Locations: Real or Imagined?

I’m 10,000 words into my next novel and this and one is turning out to be a traditional mystery rather than the thriller genre my Steven Hawk/Inola Walela series falls under. Although the location is based on Baker City, Oregon, I’ve decided to create the fictional town Cascadia, Oregon.

I usually perform endless hours researching locations if I’m not familiar with the locale, and a majority of what I write is based on first-hand experiences of the areas I present. This is the first time I’ve built an entire town from the ground up and I’m a bit nervous about this.

For you writers out there, have you created fictional locations for your work? And readers, do you prefer the writer to take you to an actual place?

Deborah J Ledford is the author of the debut suspense thriller novel STACCATO, now available from Second Wind Publishing, Amazon and Kindle. If you’re in the Arizona area, STACCATO can be found at Borders Scottsdale Waterfront, The Well Red Coyote, and Changing Hands Bookstore.

9 Comments

Filed under fiction, writing

9 responses to “Locations: Real or Imagined?

  1. I created a town called Crane Haven, NY for my first book.

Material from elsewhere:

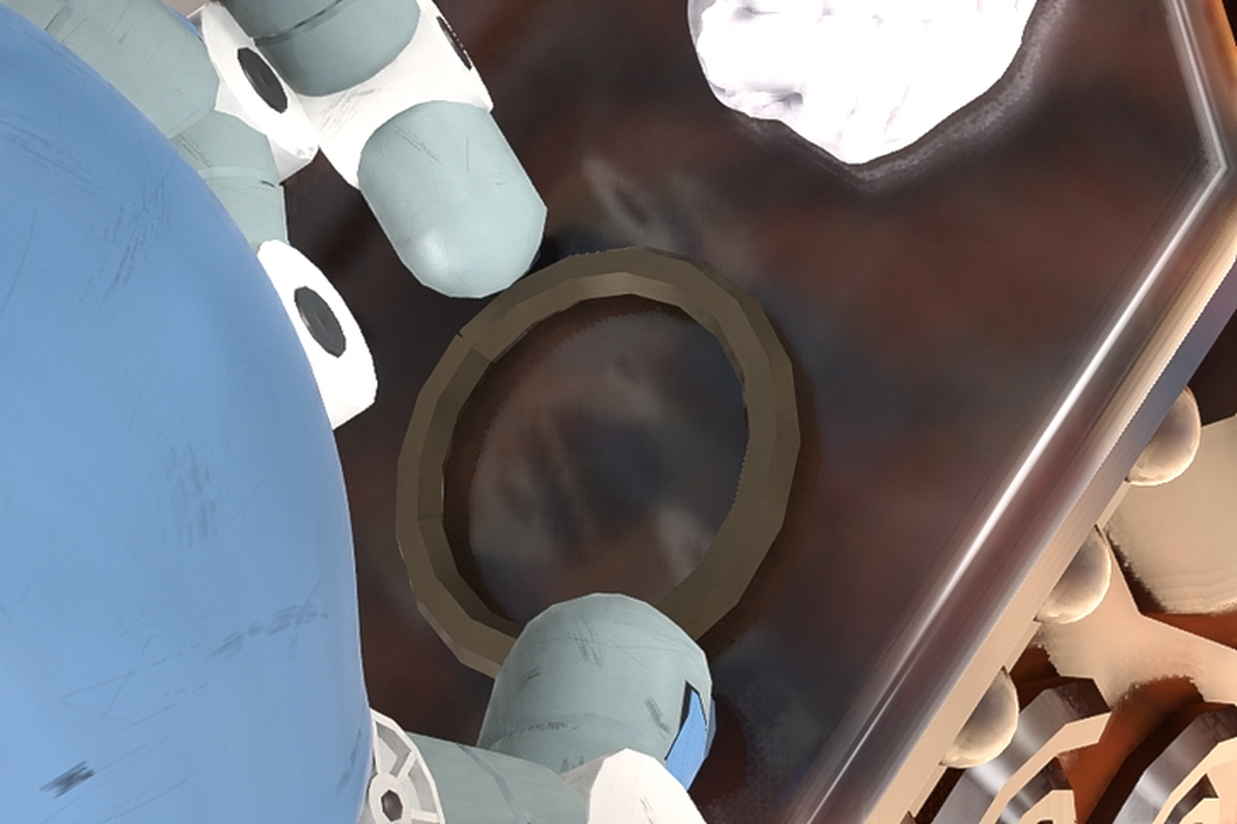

While I was nervous about creating a setting in northern NY, I found it liberating to create a town from “the ground up” as you said. I could put the businesses where I wanted, the houses where I wanted, the hills where I wanted, etc.

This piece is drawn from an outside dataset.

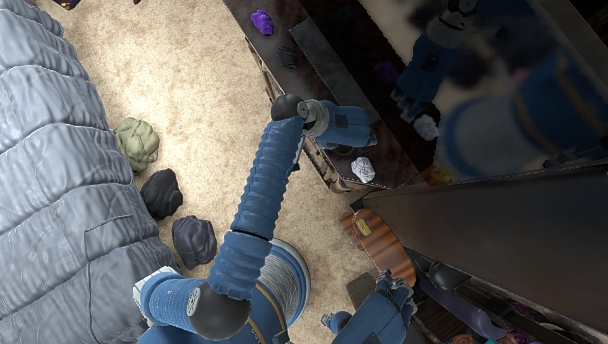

    My current novel is set in my home town back in Nebraska . . . I find I’m having to do much more research for that to make sure I’m getting it all correct.

    Here’s one thing I’ve discovered–I actually enjoy researching the areas I use as settings for my books. I love learning about the history of a place and its people. Do you find the same to be true?

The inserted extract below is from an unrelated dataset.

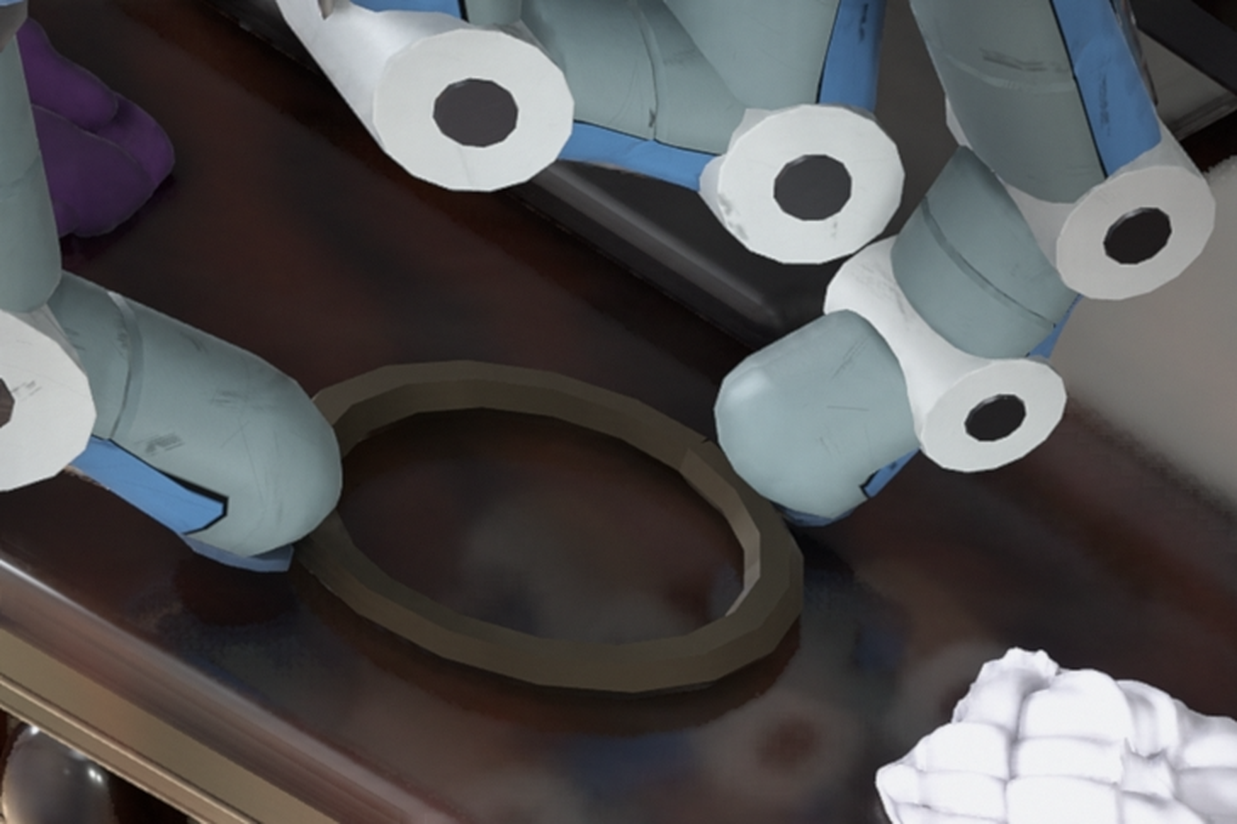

    • I love to research target locations too, Jennifer. I find that even if I know the area well I still need to make sure what flowers will be in bloom at the time of year the novel takes place, if a sycamore tree would be better suited than some sort of pine, weather, phases of the moon in case any exterior night scenes need to take place and ample light will be necessary. The list goes on and on.

  2. I’ve been thinking along the same lines with my current manuscript. I’m not opposed to doing research, but if you don’t have your feet there on the ground and a real familiarity, it’s still easy to make mistakes. I, too, would like to know if readers care about detailed information in a setting if it’s not directly plot related. I grew up in Chicago so when I read a Paretsky novel, the details about the city are sometimes more distracting than enhancing, especially when she had someone with a big bunch of peonies at a time of year when they’re not available. (not anywhere else either) Then, there’s always a chance you’ll refer to someone’s business or neighborhood and offend a whole bunch of folks. With that in mind, being vague might be the way to go.

    • Right, Mickey, at times I feel as though I’m reading a travelogue in some books. And if the location doesn’t really interest me I tend to skip the overly long descriptions. I think the key is to sprinkle in information rather than 2-3 paragraphs of detail.

  3. Both have advantages. I set my novels in Burbank, CA because I lived there for quite a while. My Streets and Trips software shows me exact street names, locations, schools and all that stuff.

    Have a location in Pasadena on a street named Olive Tree Lane. It’s got some trees around it and is near the mountains. I’ve never been there, but What, Me Worry?

    One can drop street names, locations, etc., which give some degree of reality to the setting.

    On the other hand, just create a town the appropriate size and stick it in between a couple other easily-found locations. This can give you climate, landscape (mountains, plains, lakes…) without having to do all that nasty research (does Vermont Street come before or after Harvard Blvd?).

    • That’s exactly what I was thinking with my newest novel, Bruce. I can create elements such as street names and drop in a pond as I know this is where a crucial scene needs to take place. As long as we as writers are true to the region–as far as climate, flora and fauna, etc., I don’t see creating a new world as being a problem.

  4. So far I’ve stuck with the fictional places. Some of my short stories have come directly from staring at the wonderfully spooky old oak woods behind our house as I wash the dishes, but nevertheless are placed in imaginary places.

    The problem with real places is that if you haven’t actually lived or frequented there, and don’t have scads of money to spend visiting to research the place, you are left relying on internet research of often questionable quality. And if you get it wrong, the readers who know you got it wrong won’t necessarily be very forgiving about it.

    With a made up location pretty much anything goes. It’s hard to get it wrong when the place lives only in your head.

  5. I’ve never created a location for a story or novel. My January series takes place in New York City and Backstop predominately takes place in Chicago, with stops in Detroit and NYC. I grew up in the Detroit area and spent enough time in Chicago and New York City to be able to write about them.

    The closest I’ve come to “creating” a fictional place was writing a novella, Chaotic Theory, which takes place in the 22nd century in Lithuania, one of the Baltic states. I tried to be true to that area of the world, which made researching it fun, while allowing for the passage of time, into a future in which mankind is dying, the result of scarce resources, global warming, and other depressing stuff.

    As for reading preference, I really have none. If a writer is doing his or her job well, I shouldn’t know whether they are writing of a fictional location, unless the cover blurb indicates it.

  6. christinehusom

    I have created fictional places, but my current series in set in my home county–fictionalized, of course–so it’s fairly easy to research things I need to know.

    In some ways it’s easier to create a place than use an actual one that requires extensive research.